Po rundzie jesiennej Podbeskidzie Bielsko-Biała zajmuje ostatnią pozycję w ligowej tabeli. Przed sezonem celem bielskiego zespołu był awans do grupy mistrzowskiej, lecz Górale od początku rozgrywek zawodzili. Po zmianie szkoleniowca bielszczanie zanotowali awans w tabeli, lecz mimo lepszej gry zakończyli rok jako czerwona latarnia. W związku z tym zimą dokonano czterech wzmocnień, a w gronie nowych zawodników znalazło się dwóch Słowaków.
W Bielsku-Białej nikogo nie dziwi, że do Podbeskidzia dołączają zawodnicy z tego kraju. Miasto to oddalone jest o około 50 kilometrów od przejścia granicznego ze Słowacją w Zwardoniu. Gra w Polsce to dla nich szansa na rozwój i zwrócenie na siebie uwagi selekcjonera reprezentacji. Choć z tym drugim bywa różnie. - Czy mam większe szanse na powrót do kadry grając w Ekstraklasie? Myślę, że takie same. Polska liga jest lepsza niż słowacka, ale w Słowacji bardziej obserwowana jest tamta liga. To się wyrównuje i dlatego te szanse są takie same - przyznał nowy nabytek Górali, Samuel Stefanik.
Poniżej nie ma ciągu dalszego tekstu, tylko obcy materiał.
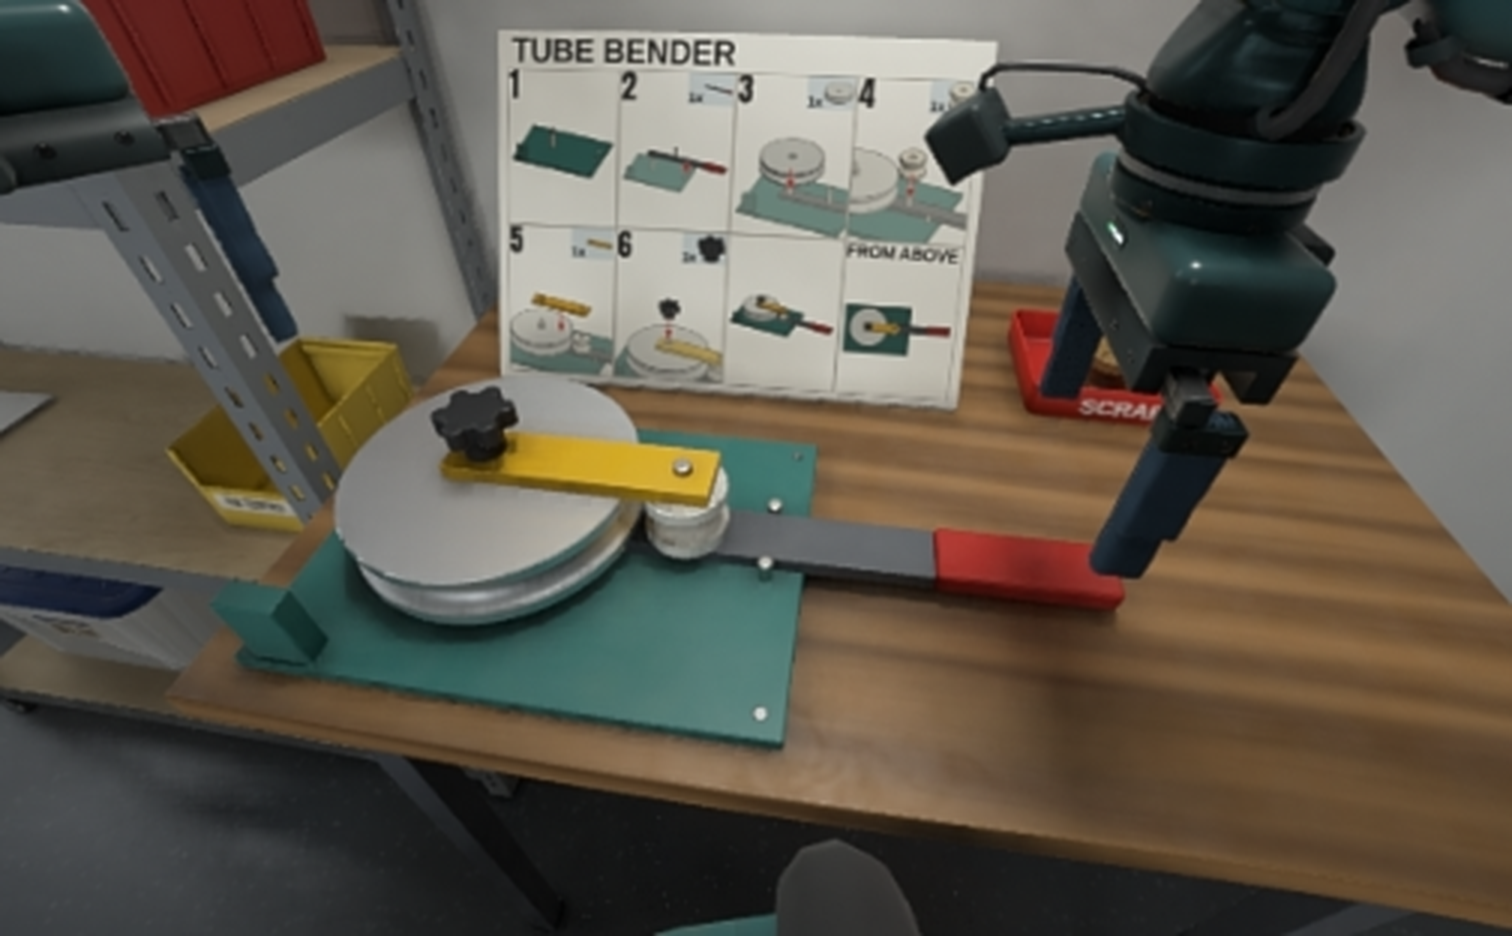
W kadrze Podbeskidzia jest aż pięciu zawodników ze Słowacji. W żadnym innym klubie nie ma aż tylu obcokrajowców z jednego kraju. Oprócz Stefanika do bielskiego zespołu zimą dołączył Jozef Piacek - były zawodnik MSK Żylina, z którą grał w Lidze Mistrzów. Gwiazdą Podbeskidzia jest Robert Demjan, ważnym ogniwem defensywy jest Kristian Kolcak, a w kadrze znajduje się również Anton Sloboda, który w 2015 roku częściej leczył urazy niż grał. Teraz ma być jednak do dyspozycji sztabu szkoleniowego.
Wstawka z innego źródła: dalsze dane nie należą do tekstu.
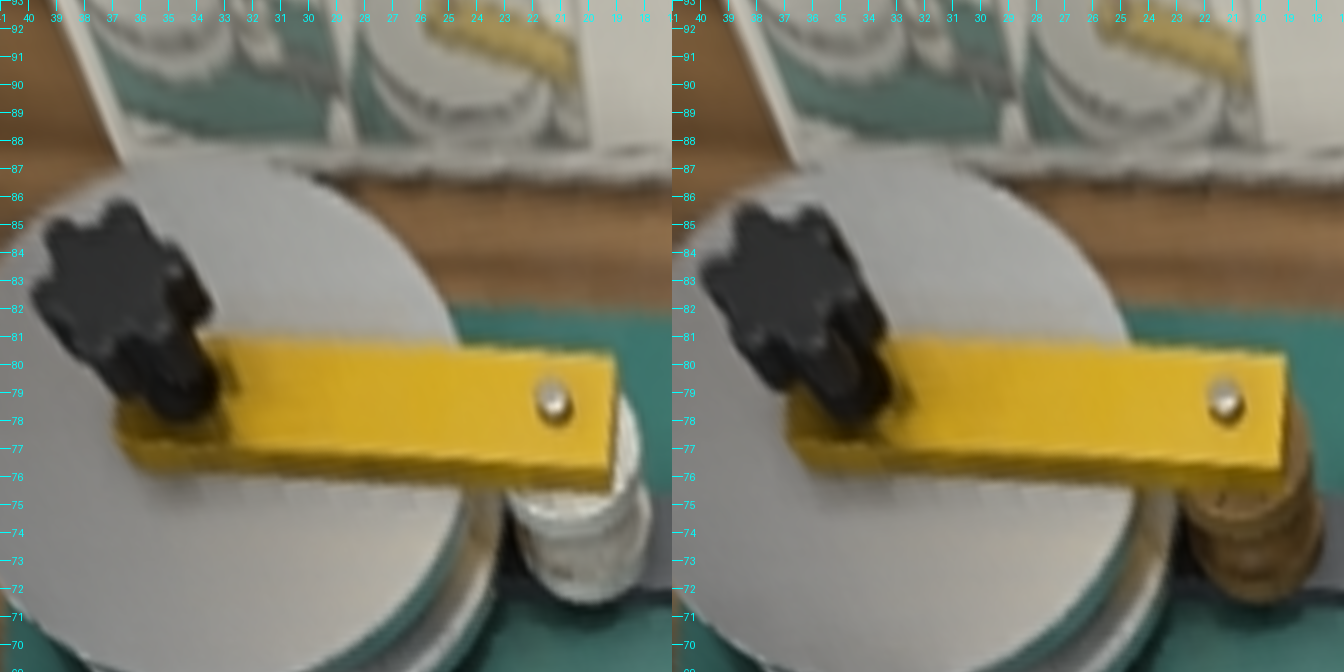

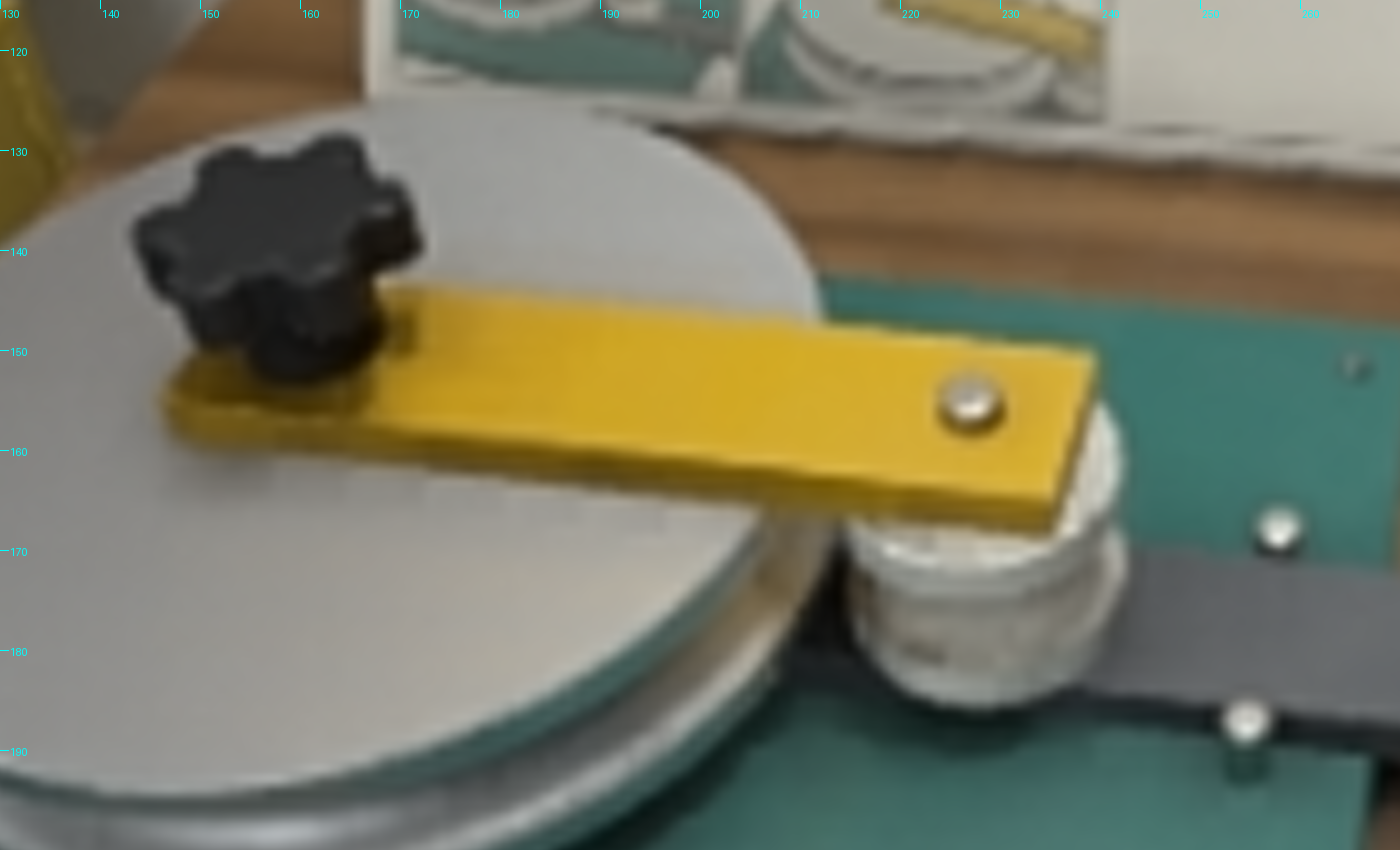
W historii występów Podbeskidzia w Ekstraklasie w barwach tego klubu zagrało już dwunastu Słowaków. Stefanik i Piacek mają szansę podwyższyć tę liczbę do czternastu, a jeszcze grając w niższych ligach bielszczanie posiłkowali się Słowakami. Niektórzy z nich nie zrobili kariery w lidze polskiej. Najlepszym przykładem jest Robert Mazan, który do Bielska-Białej przychodził z opinią największego talentu w lidze słowackiej, lecz nie otrzymał swojej szansy i wrócił do ojczyzny. Inni wykorzystali swoją szansę, jak choćby Richard Zajac, który po zakończeniu kariery wciąż pracuje w Podbeskidziu jako trener bramkarzy.
Bielski klub ma dobrą renomę wśród słowackich piłkarzy. - Zdecydowałem się na grę w Podbeskidziu Bielsko-Biała dlatego, że klub się mną zainteresował, a po rozmowie ze słowackimi kolegami, którzy tutaj grają stwierdziłem, że warto spróbować. Wiedziałem, że gra tutaj kilku Słowaków, ale znałem się tylko z Kristianem Kolcakiem i to od niego miałem informacje o klubie - przyznał Stefanik po podpisaniu kontraktu z Góralami.
Ważnym argumentem jest również odległość. - Nie bez znaczenia było to, że nie będę musiał się przeprowadzać. Obecnie mieszkam w Żylinie i tak pozostanie, będę dojeżdżał do Bielska bo to nie jest wcale daleko - powiedział Piacek. Żylinę od Bielska-Białej dzieli niespełna 100 kilometrów. Słowaccy piłkarze w większości mieszkają w Bielsku-Białej, lecz w ciągu dwóch godzin mogą dotrzeć do swoich rodzinnych domów.
Zobacz wideo: Trener VfB Stuttgart o nowym piłkarzu Legii Warszawa
{"id":"","title":""}
Źródło: TVP S.A.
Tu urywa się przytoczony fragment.